A Xiaomi acaba de fazer algo que muitas marcas ainda evitam: pegou no seu carro elétrico e decidiu melhorar praticamente tudo… sem complicar a gama. O novo Xiaomi SU7 para 2026 chega com várias melhorias, mas há uma que salta imediatamente à vista, o LiDAR passa a ser equipamento de série em todas as versões.
E isto, honestamente, não é um detalhe pequeno.
Mais potência em todas as versões
A Xiaomi não mexeu apenas no software ou nos extras. Há também melhorias reais no desempenho. Todas as versões passam a usar o motor V6S Plus, com ganhos de potência face à geração anterior.
As versões Standard e Pro passam agora para 235 kW, acima dos anteriores 220 kW, enquanto a versão Max sobe para 508 kW, ligeiramente acima dos 495 kW do modelo anterior. Não é uma revolução, mas é aquele tipo de ajuste que mostra que a marca está a afinar o produto com base no que já aprendeu.
Curiosamente, as baterias mantêm-se iguais, com 73 kWh, 96.3 kWh e 101.7 kWh, dependendo da versão. Ainda assim, a autonomia melhora, com a Xiaomi a anunciar até 720 km na versão base, 902 km na Pro e 835 km na Max, segundo o ciclo CLTC.

LiDAR para todos muda completamente o jogo
Mas o grande destaque está mesmo na tecnologia de assistência à condução. A Xiaomi decidiu incluir, de série, um conjunto de sensores que normalmente vemos apenas em versões mais caras ou opcionais.
Estamos a falar de LiDAR, radar de ondas milimétricas 4D e ainda da plataforma Nvidia Thor-U para processamento. Ou seja, todas as versões passam a ter a mesma base tecnológica para sistemas avançados de condução.
Isto é importante por dois motivos. Primeiro, porque reduz a diferença entre versões no que toca a segurança e tecnologia. Segundo, porque coloca pressão direta sobre outras marcas que continuam a limitar estas funcionalidades aos modelos mais caros.

Novo chassis “Dragon” traz melhorias estruturais
Outro ponto relevante nesta atualização é o novo chassis, que a Xiaomi chama de Dragon Chassis. Aqui a marca focou-se em melhorar a base do carro, com materiais mais resistentes, reforço estrutural e um conjunto de nove airbags.
Há também um sistema de desbloqueio de portas com tripla redundância, pensado para evitar situações em que os ocupantes ficam presos após um acidente. Não é algo que se veja todos os dias comunicado desta forma, mas mostra que a Xiaomi está a dar atenção a detalhes mais críticos.

Suspensão mais avançada e mais conforto
No que toca à condução, também há novidades importantes. O SU7 passa a contar com suspensão dianteira double wishbone e traseira multi-link, o que por si só já indica uma abordagem mais focada no equilíbrio entre conforto e comportamento.
Nas versões Pro e Max, há ainda a possibilidade de incluir suspensão pneumática com dupla câmara e amortecimento adaptativo.

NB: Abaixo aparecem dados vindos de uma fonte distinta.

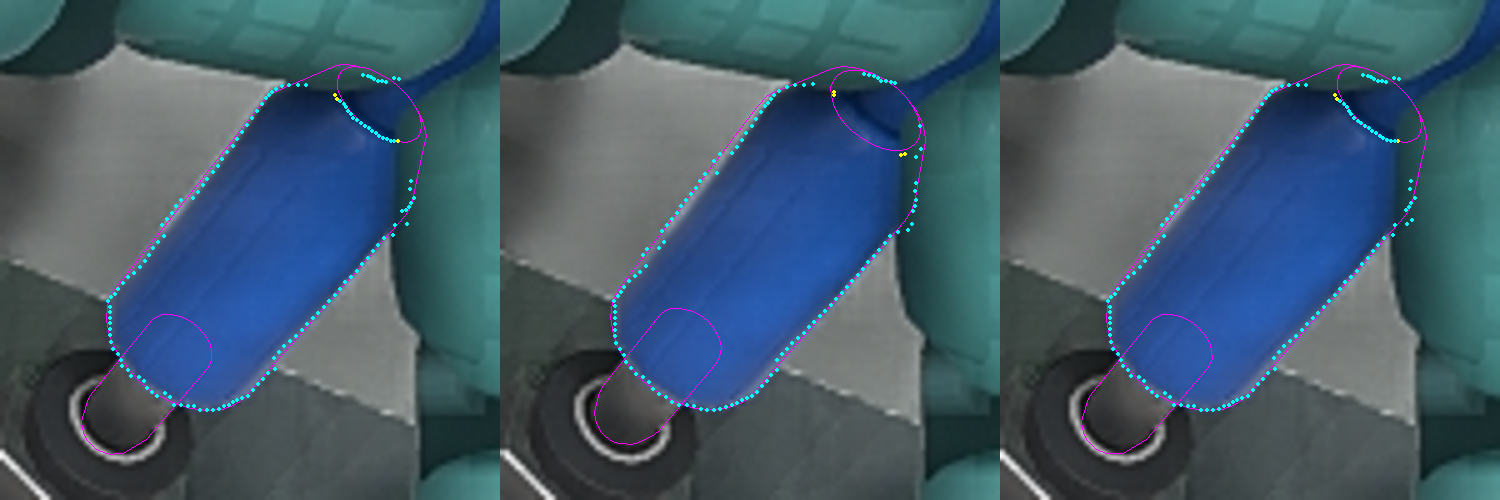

Este sistema consegue ajustar-se de forma preditiva às condições da estrada, o que pode fazer uma diferença real na experiência de condução.
Produção já arrancou na China
A Xiaomi não perdeu tempo. A produção do SU7 2026 já arrancou, depois de a fábrica ter sido atualizada para acomodar estas mudanças.
O modelo base começa nos 219,900 yuan, cerca de 28.500€, reforçando a estratégia agressiva da marca no mercado chinês. Como seria de esperar, este lançamento diz respeito para já apenas à China, não havendo confirmação sobre disponibilidade global.

Xiaomi continua a subir de nível no setor automóvel
Se havia dúvidas sobre a ambição da Xiaomi nos carros elétricos, este SU7 2026 ajuda a esclarecer tudo. Não se trata apenas de lançar um carro e ver no que dá. A marca está claramente a iterar rápido, a melhorar o produto e a tentar ganhar vantagem num mercado cada vez mais competitivo.
Ao colocar tecnologia como LiDAR de série e ao melhorar a base mecânica, a Xiaomi está a fazer algo que muitos fabricantes tradicionais ainda não conseguiram: evoluir rápido e de forma consistente.
E se continuar neste ritmo, vai ser cada vez mais difícil ignorar a sua presença no mercado automóvel.